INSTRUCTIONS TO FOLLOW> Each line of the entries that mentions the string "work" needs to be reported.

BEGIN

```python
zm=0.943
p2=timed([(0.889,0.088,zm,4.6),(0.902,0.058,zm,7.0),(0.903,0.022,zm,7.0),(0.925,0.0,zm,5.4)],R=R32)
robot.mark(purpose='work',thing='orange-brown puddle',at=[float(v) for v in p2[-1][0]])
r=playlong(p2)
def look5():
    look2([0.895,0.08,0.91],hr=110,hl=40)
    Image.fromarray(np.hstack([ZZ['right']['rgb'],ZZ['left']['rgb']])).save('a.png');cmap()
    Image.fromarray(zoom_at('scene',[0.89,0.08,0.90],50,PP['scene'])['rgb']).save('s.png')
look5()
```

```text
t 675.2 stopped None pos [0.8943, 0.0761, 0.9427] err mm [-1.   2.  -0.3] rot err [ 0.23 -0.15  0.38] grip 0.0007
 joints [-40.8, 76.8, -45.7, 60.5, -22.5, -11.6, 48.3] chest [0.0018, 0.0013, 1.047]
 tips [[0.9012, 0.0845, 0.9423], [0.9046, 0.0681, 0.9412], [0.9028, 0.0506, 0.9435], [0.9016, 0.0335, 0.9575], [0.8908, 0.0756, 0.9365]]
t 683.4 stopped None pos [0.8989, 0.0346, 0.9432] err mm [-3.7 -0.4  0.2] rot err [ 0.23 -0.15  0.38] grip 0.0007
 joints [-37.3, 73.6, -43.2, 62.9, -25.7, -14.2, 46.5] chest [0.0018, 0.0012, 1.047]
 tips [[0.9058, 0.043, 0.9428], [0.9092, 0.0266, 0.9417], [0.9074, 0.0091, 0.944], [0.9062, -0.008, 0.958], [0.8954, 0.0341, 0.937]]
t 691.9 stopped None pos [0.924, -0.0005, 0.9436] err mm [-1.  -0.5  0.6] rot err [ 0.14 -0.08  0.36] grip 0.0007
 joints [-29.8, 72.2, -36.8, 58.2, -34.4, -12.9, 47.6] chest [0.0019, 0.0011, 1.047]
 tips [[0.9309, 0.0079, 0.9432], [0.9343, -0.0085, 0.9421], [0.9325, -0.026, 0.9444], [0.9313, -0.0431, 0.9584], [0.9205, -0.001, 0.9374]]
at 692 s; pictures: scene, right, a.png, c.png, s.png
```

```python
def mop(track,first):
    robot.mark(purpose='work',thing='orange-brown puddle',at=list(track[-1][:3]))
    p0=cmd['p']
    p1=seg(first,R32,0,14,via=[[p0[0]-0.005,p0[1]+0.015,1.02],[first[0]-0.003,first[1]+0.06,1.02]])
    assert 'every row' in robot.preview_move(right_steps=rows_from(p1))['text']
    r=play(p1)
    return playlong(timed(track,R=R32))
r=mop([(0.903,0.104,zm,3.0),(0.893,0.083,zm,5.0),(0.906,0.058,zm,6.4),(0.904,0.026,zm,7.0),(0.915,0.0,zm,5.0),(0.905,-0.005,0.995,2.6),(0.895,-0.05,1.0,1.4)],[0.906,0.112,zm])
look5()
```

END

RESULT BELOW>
robot.mark(purpose='work',thing='orange-brown puddle',at=[float(v) for v in p2[-1][0]])
    robot.mark(purpose='work',thing='orange-brown puddle',at=list(track[-1][:3]))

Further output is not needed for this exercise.